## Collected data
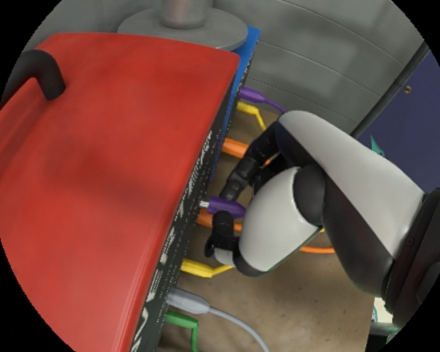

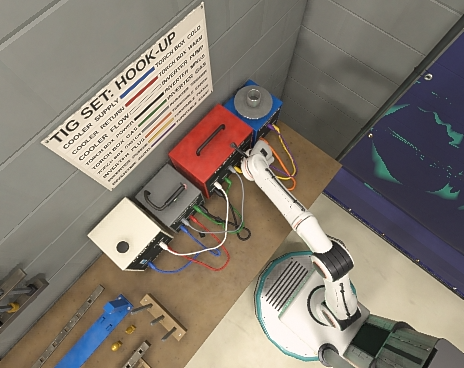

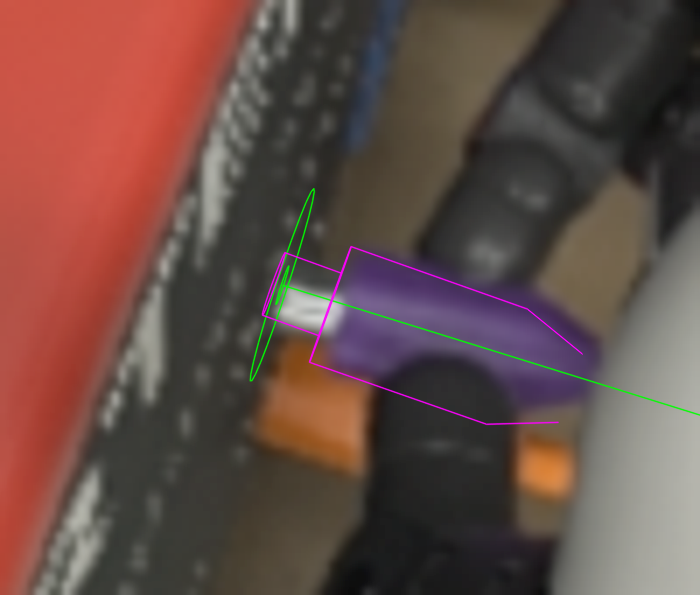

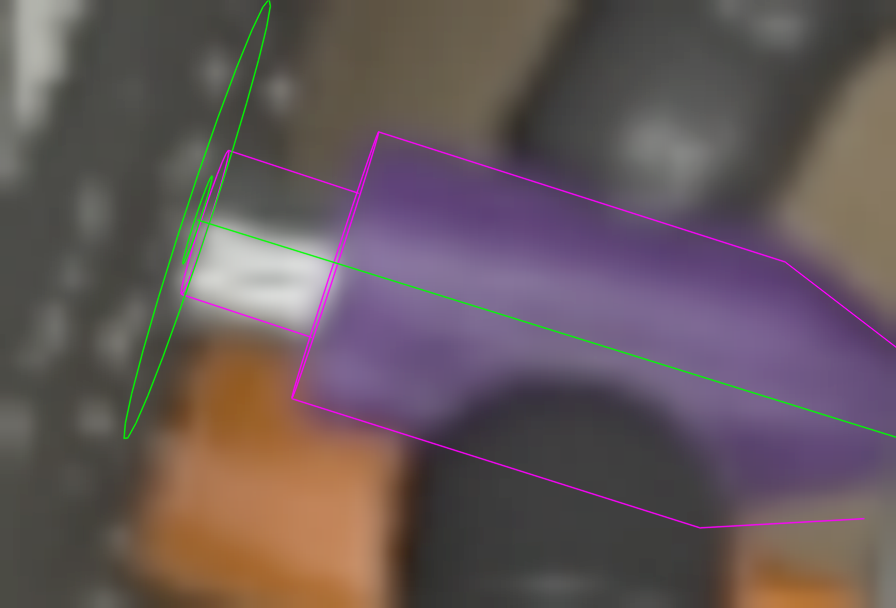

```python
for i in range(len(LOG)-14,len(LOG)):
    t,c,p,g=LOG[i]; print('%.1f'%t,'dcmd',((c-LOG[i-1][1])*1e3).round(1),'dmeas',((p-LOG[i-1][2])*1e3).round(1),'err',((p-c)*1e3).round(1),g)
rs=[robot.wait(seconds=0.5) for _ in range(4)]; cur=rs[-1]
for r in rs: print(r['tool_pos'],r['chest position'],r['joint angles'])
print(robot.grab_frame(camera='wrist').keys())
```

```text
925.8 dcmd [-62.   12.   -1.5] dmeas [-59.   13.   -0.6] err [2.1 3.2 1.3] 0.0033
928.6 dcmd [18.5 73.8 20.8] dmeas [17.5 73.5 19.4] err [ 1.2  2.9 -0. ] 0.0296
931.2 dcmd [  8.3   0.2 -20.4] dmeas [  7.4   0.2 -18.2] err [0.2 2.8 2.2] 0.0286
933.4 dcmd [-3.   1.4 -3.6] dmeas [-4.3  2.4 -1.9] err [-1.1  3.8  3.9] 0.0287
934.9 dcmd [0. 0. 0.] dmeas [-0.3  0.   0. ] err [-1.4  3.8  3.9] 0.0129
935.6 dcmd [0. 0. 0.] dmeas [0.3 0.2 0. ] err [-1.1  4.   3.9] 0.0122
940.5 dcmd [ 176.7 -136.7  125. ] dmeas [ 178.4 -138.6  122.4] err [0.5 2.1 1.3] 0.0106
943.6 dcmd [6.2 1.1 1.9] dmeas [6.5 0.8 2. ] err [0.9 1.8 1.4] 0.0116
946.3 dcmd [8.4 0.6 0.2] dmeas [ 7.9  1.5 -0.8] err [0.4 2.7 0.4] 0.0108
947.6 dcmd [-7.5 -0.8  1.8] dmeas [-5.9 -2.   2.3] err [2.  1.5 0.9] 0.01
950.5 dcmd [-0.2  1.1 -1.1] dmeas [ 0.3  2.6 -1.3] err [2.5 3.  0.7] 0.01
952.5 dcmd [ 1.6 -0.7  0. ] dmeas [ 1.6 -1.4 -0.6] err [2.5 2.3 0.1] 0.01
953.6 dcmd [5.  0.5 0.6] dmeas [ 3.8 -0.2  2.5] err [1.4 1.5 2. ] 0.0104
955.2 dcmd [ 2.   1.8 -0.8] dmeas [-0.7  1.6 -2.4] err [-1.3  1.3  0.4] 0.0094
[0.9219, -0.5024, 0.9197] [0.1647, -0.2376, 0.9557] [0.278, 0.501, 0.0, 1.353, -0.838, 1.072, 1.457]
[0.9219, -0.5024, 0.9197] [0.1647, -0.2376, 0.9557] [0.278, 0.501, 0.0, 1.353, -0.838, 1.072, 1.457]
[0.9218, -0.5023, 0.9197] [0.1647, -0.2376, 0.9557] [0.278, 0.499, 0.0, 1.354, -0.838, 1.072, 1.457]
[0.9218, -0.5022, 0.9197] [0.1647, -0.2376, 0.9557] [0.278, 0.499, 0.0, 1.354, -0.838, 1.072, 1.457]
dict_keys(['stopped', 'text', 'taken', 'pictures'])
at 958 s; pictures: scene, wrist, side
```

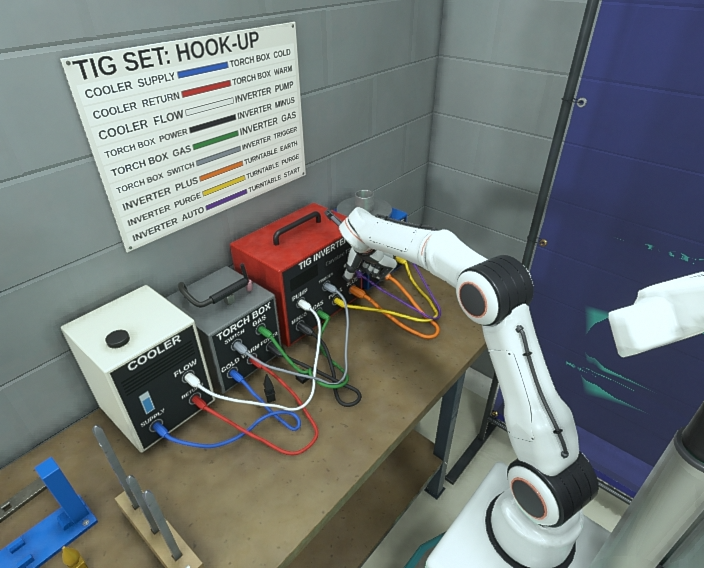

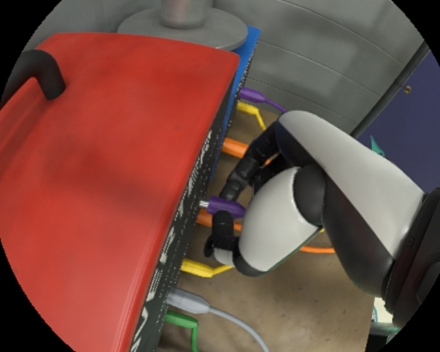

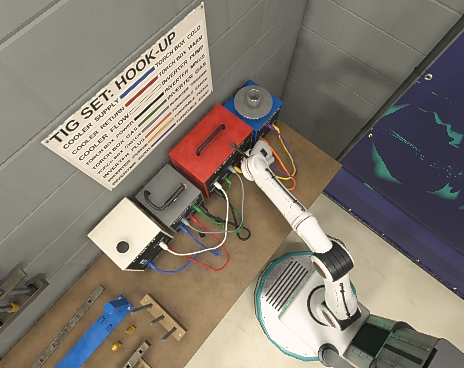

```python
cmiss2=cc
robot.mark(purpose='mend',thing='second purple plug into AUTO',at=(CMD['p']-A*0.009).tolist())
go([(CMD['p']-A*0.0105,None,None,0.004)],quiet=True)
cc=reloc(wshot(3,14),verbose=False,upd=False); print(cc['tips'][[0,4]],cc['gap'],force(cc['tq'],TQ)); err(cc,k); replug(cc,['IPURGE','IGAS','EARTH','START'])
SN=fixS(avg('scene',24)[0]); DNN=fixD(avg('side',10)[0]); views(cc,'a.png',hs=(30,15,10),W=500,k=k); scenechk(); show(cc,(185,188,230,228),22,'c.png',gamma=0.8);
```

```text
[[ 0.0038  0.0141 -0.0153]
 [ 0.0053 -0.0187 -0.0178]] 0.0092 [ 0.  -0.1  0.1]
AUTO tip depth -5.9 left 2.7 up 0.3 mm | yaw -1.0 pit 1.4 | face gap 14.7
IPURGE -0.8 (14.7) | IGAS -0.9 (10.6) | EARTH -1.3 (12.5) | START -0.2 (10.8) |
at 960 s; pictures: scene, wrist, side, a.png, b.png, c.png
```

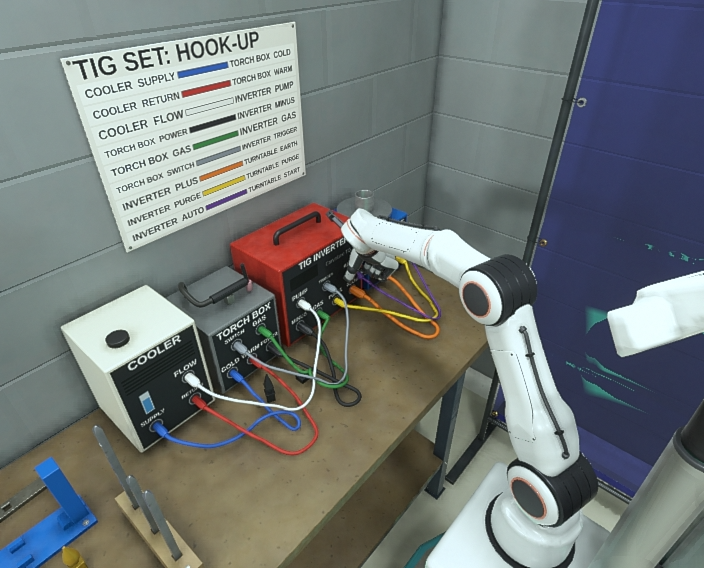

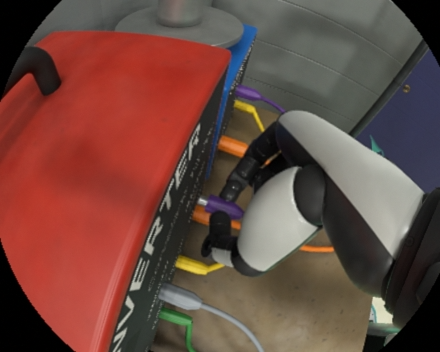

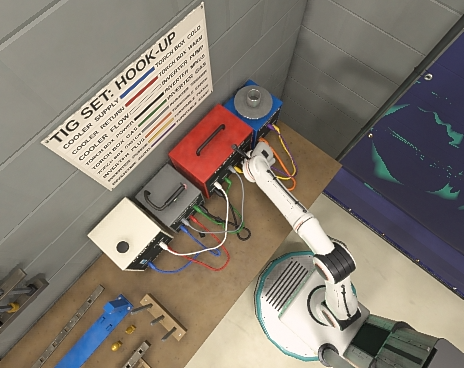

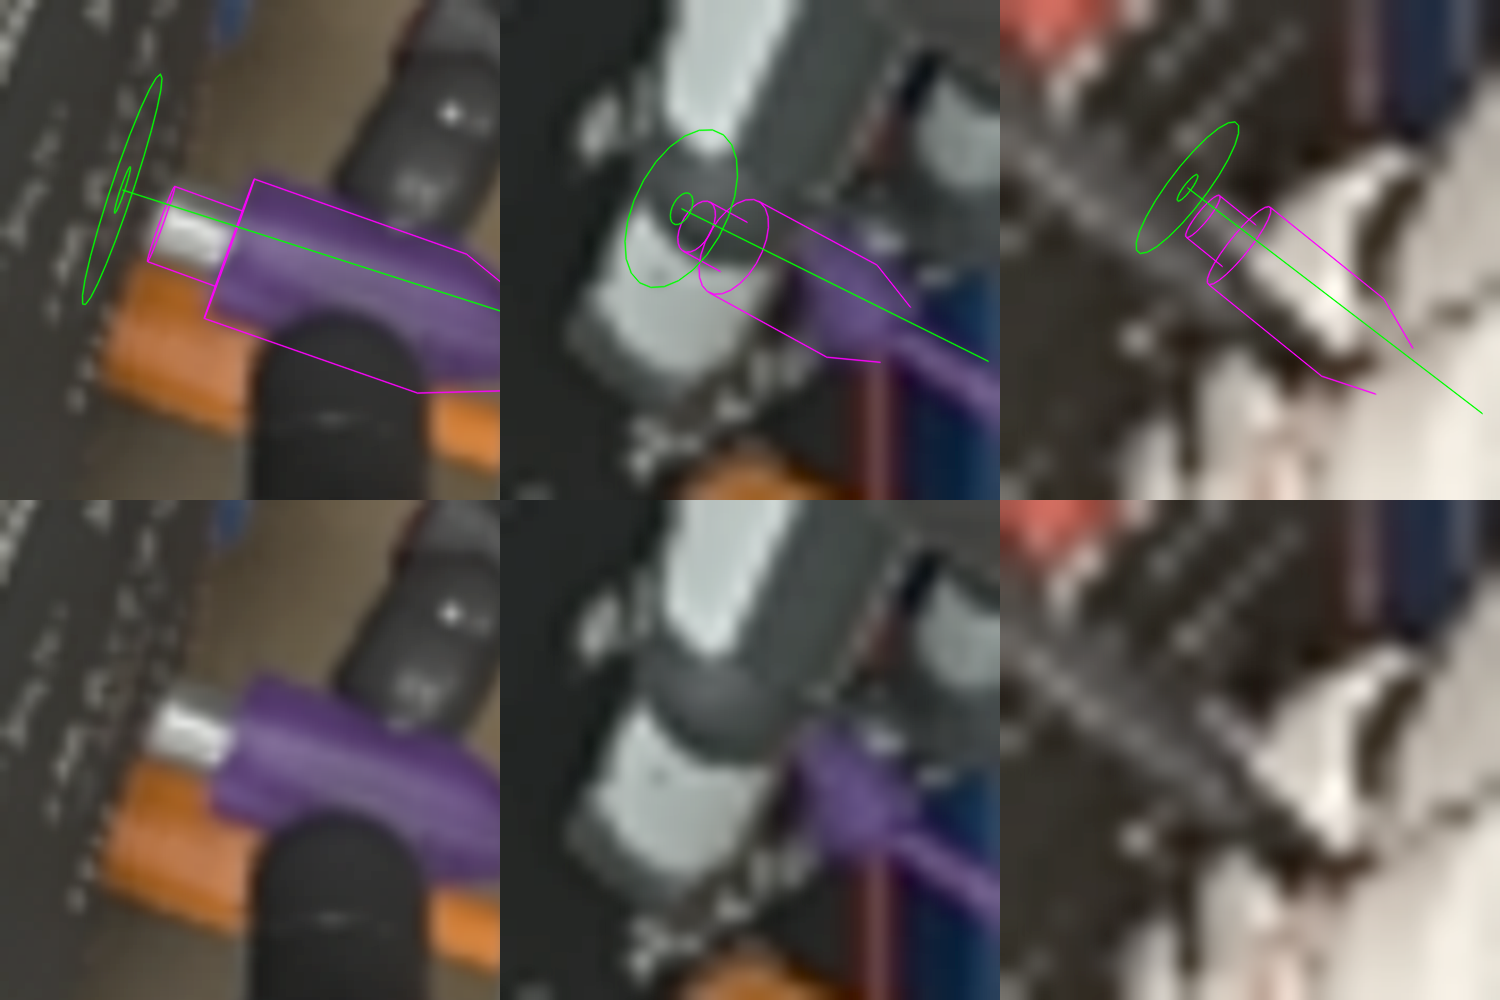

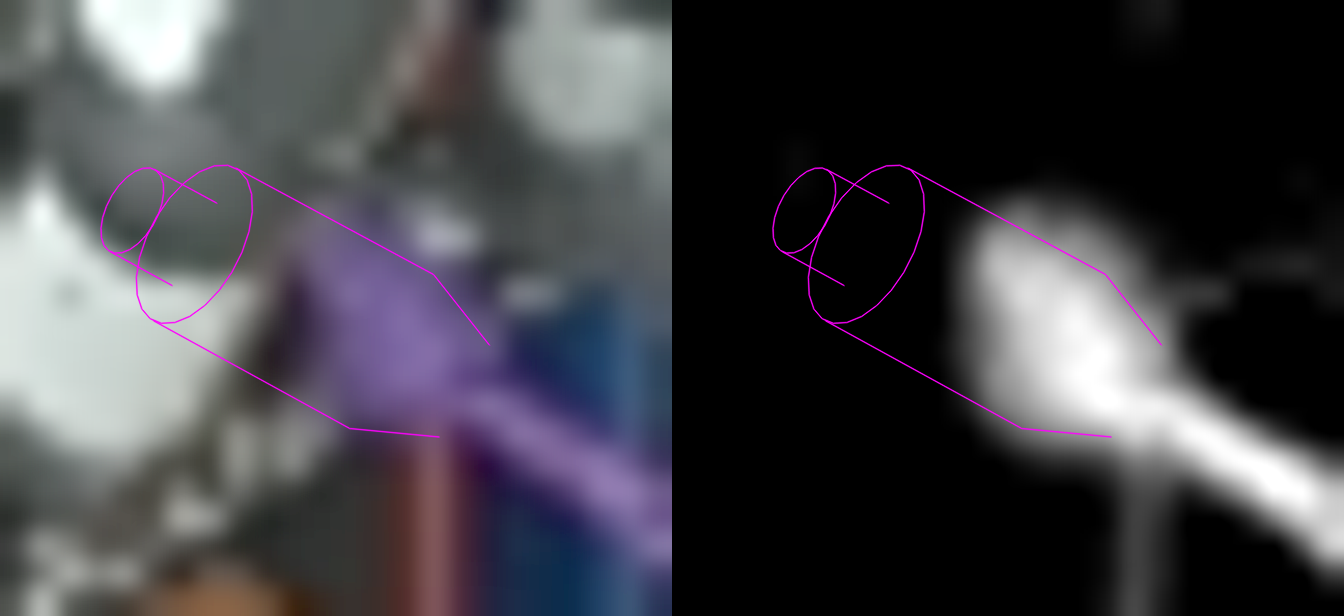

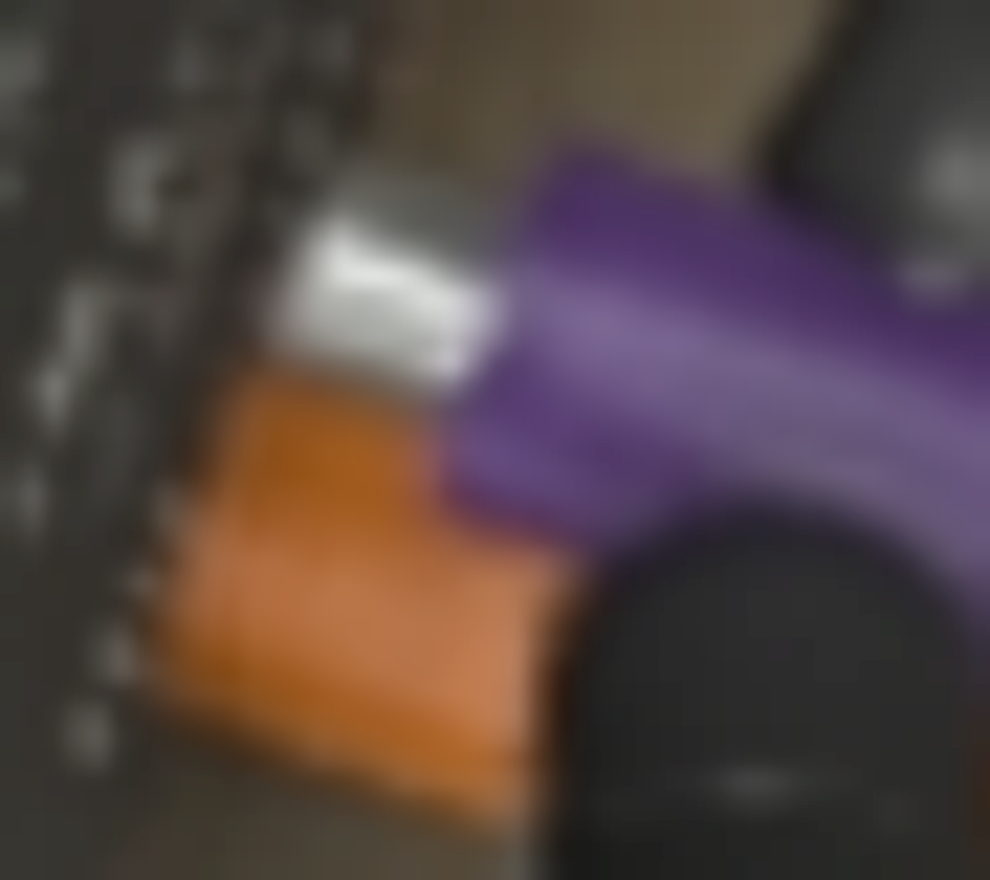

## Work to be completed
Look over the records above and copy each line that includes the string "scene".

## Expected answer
at 958 s; pictures: scene, wrist, side
SN=fixS(avg('scene',24)[0]); DNN=fixD(avg('side',10)[0]); views(cc,'a.png',hs=(30,15,10),W=500,k=k); scenechk(); show(cc,(185,188,230,228),22,'c.png',gamma=0.8);
at 960 s; pictures: scene, wrist, side, a.png, b.png, c.png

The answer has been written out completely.